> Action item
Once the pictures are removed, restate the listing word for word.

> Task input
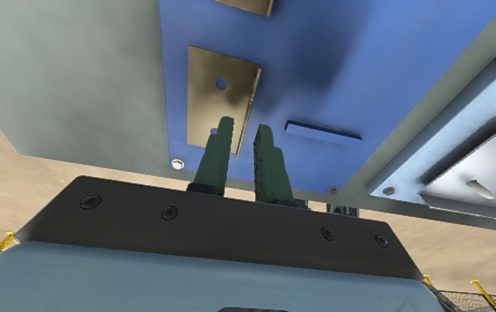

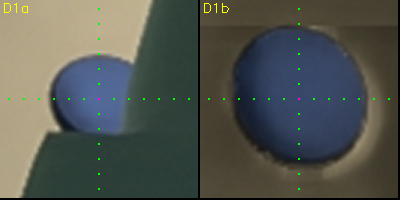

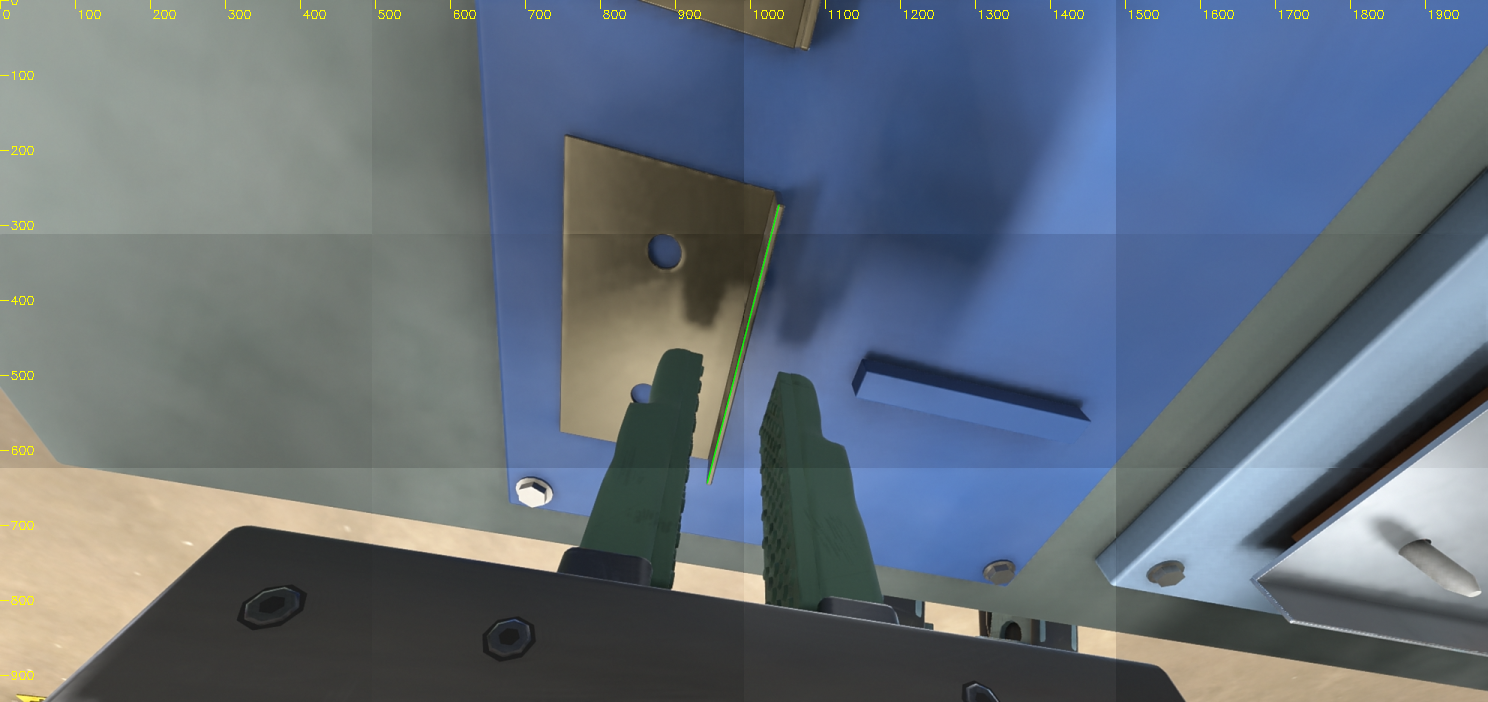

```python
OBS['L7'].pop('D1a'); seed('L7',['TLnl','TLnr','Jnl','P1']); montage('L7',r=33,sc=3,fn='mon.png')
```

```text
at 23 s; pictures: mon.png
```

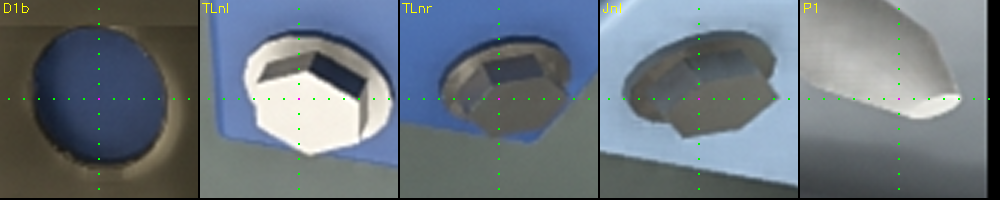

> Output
```python
OBS['L7'].pop('D1a'); seed('L7',['TLnl','TLnr','Jnl','P1']); montage('L7',r=33,sc=3,fn='mon.png')
```

```text
at 23 s; pictures: mon.png
```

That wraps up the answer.